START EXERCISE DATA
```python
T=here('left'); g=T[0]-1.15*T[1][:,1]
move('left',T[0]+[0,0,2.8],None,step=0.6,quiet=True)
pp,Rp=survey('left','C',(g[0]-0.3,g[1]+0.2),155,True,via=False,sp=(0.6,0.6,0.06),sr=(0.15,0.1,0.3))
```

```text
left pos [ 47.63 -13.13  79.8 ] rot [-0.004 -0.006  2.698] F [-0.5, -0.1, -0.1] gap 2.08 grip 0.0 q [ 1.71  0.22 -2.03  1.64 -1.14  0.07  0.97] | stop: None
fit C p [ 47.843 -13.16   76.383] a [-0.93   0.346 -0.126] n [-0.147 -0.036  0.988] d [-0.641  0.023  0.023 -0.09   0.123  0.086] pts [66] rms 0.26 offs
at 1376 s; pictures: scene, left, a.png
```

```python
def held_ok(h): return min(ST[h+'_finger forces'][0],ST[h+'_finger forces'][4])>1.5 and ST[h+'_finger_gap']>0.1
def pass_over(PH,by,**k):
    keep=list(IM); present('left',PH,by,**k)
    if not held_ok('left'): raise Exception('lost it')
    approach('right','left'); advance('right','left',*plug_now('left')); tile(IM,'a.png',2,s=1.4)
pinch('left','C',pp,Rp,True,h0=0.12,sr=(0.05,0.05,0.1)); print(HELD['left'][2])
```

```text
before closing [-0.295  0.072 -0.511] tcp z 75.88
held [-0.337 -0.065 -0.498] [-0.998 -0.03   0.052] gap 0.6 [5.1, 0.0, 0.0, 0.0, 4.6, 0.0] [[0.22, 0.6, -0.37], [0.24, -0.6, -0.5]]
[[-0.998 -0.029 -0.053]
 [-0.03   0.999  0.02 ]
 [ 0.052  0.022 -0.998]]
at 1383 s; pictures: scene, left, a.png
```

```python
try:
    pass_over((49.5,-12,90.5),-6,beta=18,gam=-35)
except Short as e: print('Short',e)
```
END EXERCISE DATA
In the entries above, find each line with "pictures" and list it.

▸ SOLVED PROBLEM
at 1376 s; pictures: scene, left, a.png
at 1383 s; pictures: scene, left, a.png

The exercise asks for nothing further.